Ocorre que a tradução simultânea tem uma natureza ágil e imediata. O intérprete dispõe de poucos segundos para pensar em soluções, e nem sempre esse breve intervalo permite procurar (na própria memória, num glossário previamente preparado, num dicionário ou na internet) o termo perfeito para cada situação. Nesse sentido (e em tantos outros), a interpretação é bem diferente da tradução escrita, que permite ao tradutor pesquisar longamente, experimentar diferentes alternativas na frase e até voltar atrás em suas escolhas.

O intérprete depende, portanto, de conhecimentos prévios, da própria experiência, de uma bela dose de jogo de cintura e da preciosa ajuda do colega de cabine para chegar o mais perto possível da tradução ideal.

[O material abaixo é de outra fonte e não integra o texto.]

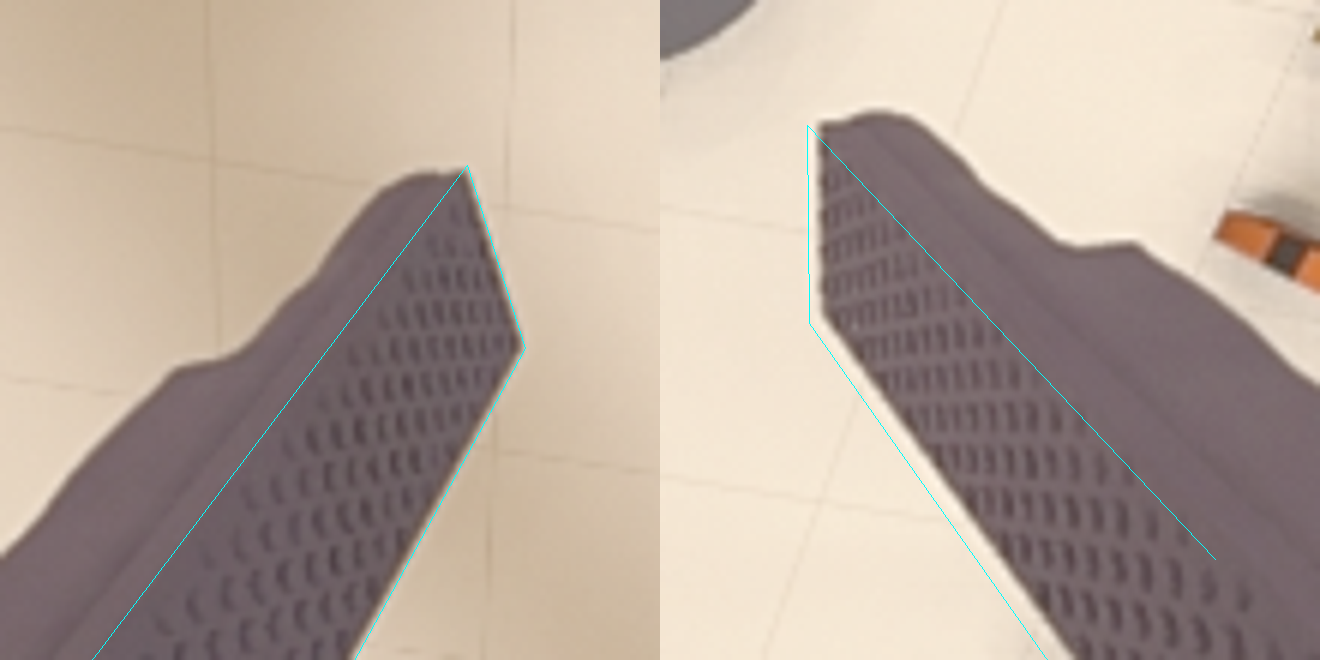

Um exemplo: se um palestrante britânico, num congresso sobre esportes olímpicos, usa a palavra archery, o ideal é que o intérprete diga o nome oficial da modalidade em português – “tiro com arco”. Na falta dele, e diante da limitação de tempo, o intérprete poderá recorrer a várias alternativas.

Se em vez de archery o tradutor disser “uma modalidade esportiva olímpica” (usando o que os linguistas chamam de hiperônimo, um vocábulo mais genérico em relação a uma palavra de sentido mais exato), terá transmitido a mensagem de maneira bastante vaga: a “flecha terminológica” irá atingir a faixa mais externa do círculo. Se disser “um esporte em que o atleta tenta acertar uma flecha no alvo” (fazendo uma paráfrase, ou seja, oferecendo uma explicação com outras palavras), terá sido um pouco mais preciso. Caso use o termo “arco e flecha” (um sinônimo, porém em registro mais popular), estará quase lá. Mas se cravar “tiro com arco”, terá a precisão de um arqueiro que atinge o 10 do círculo central.

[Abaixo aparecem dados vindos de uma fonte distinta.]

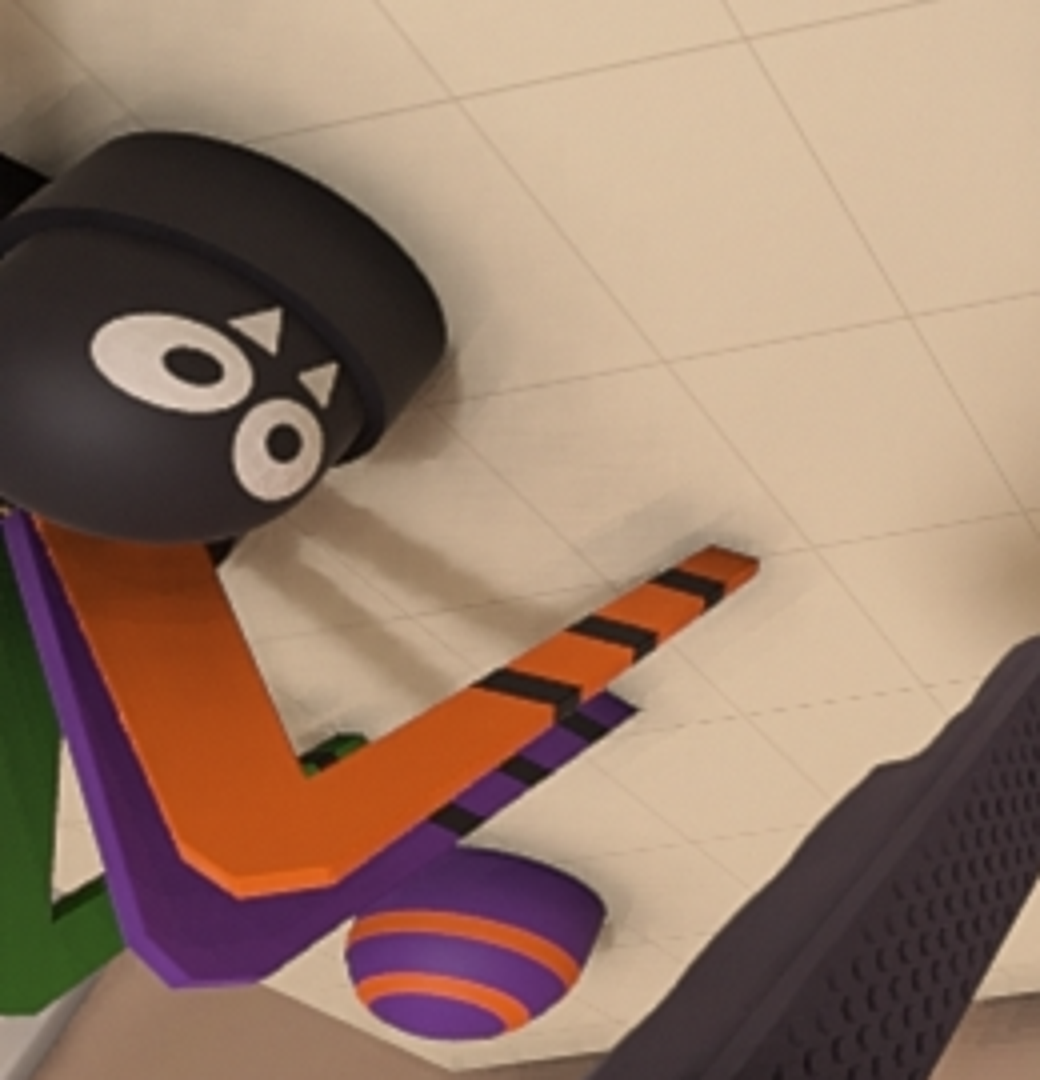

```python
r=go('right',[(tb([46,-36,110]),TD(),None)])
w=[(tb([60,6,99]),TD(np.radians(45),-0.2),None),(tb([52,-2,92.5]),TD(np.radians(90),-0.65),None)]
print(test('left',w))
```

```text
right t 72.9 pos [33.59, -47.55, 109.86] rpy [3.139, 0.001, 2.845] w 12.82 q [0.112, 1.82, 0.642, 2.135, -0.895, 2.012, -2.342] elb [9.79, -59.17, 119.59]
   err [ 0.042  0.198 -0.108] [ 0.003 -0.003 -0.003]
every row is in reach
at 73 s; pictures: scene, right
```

E o que os intérpretes fazem para ter cada vez mais palavras e expressões corretas gravadas na memória? Estudam, leem e pesquisam sem cessar. O intérprete está sempre garimpando palavras que podem ser úteis na cabine: quando lê jornais e revistas (em mais de um idioma), quando assiste a filmes e documentários, quando conversa com amigos que exercem diferentes profissões… Tudo pode ser uma fonte de termos valiosos para a tradução simultânea.

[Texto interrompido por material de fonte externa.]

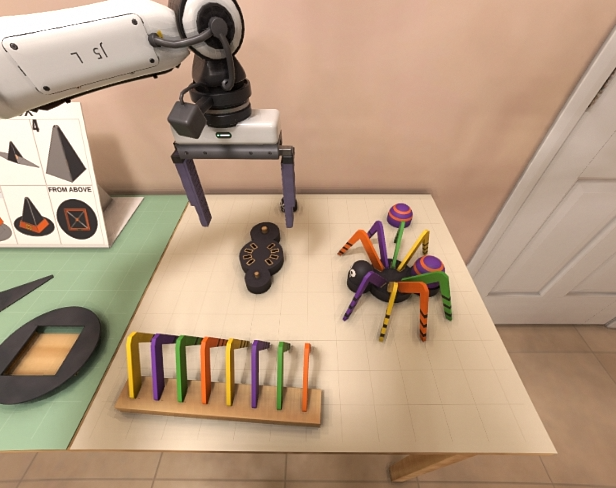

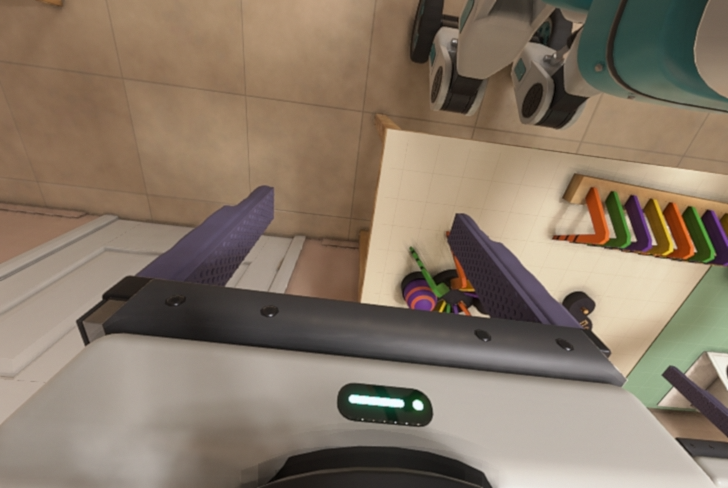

E, assim como um arqueiro de nível olímpico treina incansavelmente durante horas e dias, o intérprete profissional também dedica muito tempo à preparação para cada evento. Se for traduzir um congresso de ortopedia, irá ler textos especializados sobre o assunto, nas duas línguas da conferência; assistir a vídeos e aulas online; conversar com especialistas e preparar extensos glossários. Se o tema da conferência for engenharia de túneis, exportação de minério ou cinema contemporâneo francês, o processo de preparação será o mesmo.

Todas essas palavras, termos e conhecimentos vão para o “HD” do intérprete, e a experiência acumulada ao longo dos anos aumenta a chance do profissional acertar o centro do alvo. Segundo o pesquisador alemão Klaus-Dirk Schmitz, professor da Universidade de Colônia e especialista em estudos terminológicos, ainda não existem ferramentas tecnológicas de busca adaptadas à velocidade exigida na cabine (com frequência, não há tempo nem para procurar no Google). Daí a importância capital da preparação prévia.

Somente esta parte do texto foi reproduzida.